Review: Not Much Light in Fox’s Rocky Horror Picture Show

THE ROCKY HORROR PICTURE SHOW: Let's Do The Time Warp Again: L-R: Annaleigh Ashford, Laverne Cox, Staz Nair, Victoria Justice and Ryan McCartan in THE ROCKY HORROR PICTURE SHOW: Let's Do The Time Warp Again, premiering Thursday, Oct. 20 (8:00-10:00 PM ET/PT) on FOX. ©2016 Fox Broadcasting Co. Cr: Steve Wilkie/FOX
Damn it. Photo: Steve Wilkie/FOX

Trying to avoid the third presidential debate, I decided to watch a press screener of Fox TV’s version of The Rocky Horror Picture Show last night, thinking camp would be the perfect antidote to Trump. After all, the material has comforted and celebrated marginalized people in their struggle against implicit Republicans for more than 40 years. (The stage version premiered in London in 1973.) That it never made much sense seemed immaterial; its songs and story were always secondary to its electric, transgressive spirit, and that of its audience. Unfortunately, in this embalmed remake, neither was much in evidence: There was no live audience, of course, and no electricity, either.

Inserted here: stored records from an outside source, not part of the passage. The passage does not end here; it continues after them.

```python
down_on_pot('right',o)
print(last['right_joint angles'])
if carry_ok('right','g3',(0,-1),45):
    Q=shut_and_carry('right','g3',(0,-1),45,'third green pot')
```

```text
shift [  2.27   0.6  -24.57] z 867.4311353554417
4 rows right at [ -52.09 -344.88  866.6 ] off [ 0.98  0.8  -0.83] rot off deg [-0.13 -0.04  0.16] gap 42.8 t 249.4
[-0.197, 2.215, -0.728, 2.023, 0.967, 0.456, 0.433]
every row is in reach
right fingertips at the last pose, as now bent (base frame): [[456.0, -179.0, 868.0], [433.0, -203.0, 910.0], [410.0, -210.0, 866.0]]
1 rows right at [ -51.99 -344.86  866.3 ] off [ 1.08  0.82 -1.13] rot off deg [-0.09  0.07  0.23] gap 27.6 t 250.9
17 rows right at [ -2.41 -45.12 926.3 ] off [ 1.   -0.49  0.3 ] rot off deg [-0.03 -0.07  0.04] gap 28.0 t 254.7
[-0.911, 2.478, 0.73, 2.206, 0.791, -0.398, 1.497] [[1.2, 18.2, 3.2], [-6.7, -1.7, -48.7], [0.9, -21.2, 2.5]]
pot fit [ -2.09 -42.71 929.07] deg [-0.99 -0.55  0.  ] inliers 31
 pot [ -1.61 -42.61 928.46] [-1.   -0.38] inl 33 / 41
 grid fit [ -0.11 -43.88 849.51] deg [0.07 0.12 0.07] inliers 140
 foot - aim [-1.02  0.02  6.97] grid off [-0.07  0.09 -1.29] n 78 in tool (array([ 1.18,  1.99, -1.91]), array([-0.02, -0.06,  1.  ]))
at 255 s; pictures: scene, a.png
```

You can’t blame the adaptation; the producers used the original version verbatim. It is still the story of the newly affianced young Brad and Janet seeking shelter during a thunderstorm in the castle of one Frank N. Furter, a “sweet transvestite from Transexual, Transylvania.” I won’t bother to revisit the throw-everything-at-the-wall-and-see-what-sticks specifics, but the gist of the story is that the square couple gets sexually radicalized by exposure to their host’s sci-fi punk ménage, including Rocky Horror himself, a buff monster created with half a brain leftover from a previous experiment that failed. The Nike-ad-ready theme is “Don’t dream it, be it” — a gassy nostrum under the best of circumstances and dead flat in these.

Those circumstances include a mystifyingly slow pace, filled with weird longueurs and anticlimaxes. (You would think that The Rocky Horror Picture Show, of all musicals, would be pro-climax.) The director, Kenny Ortega, known for the High School Musical trilogy, seems to think that by mixing overbusy sequences with others that have almost no content or momentum he can achieve a nice average. That didn’t work; I found myself alternately falling asleep and squinting at the visual mess. (If you ever wondered whether you could get too much of the theatrical costuming genius William Ivey Long, the answer is yes.) And though Laverne Cox, as Frank N. Furter, brought some amusing intonations and an undeniable queer spark to the proceedings — she is transgender — most of the cast, drawn from film and television, could not sell the material, especially the songs, no matter how much electronic help was provided. Only Annaleigh Ashford, a stage creature, managed to sound, as the groupie Columbia, the least bit alive.

The production’s intentions were good enough, I suppose. Hiring Tim Curry — the original Frank N. Furter in London, on Broadway, and in the 1975 movie — to play the narrator was a fitting touch, though the effects of his 2012 stroke are still obvious. A hat tip to the tradition of audience participation that turned the movie into a midnight-show cult was another good idea, if carried out poorly. But mostly this was a brainless, or half-brainless, addition to the roster of recent television musical remakes, worse in some ways than the others because the material itself is so thin. It would have needed an exceptionally professional production to work. Though camp at its best flirts with amateurism, and even failure, this production does more than flirt; it pretty much goes all the way to disaster. I might as well have watched the debate.

The Rocky Horror Picture Show: Let’s Do the Time Warp Again is on Fox TV tonight at 8 p.m.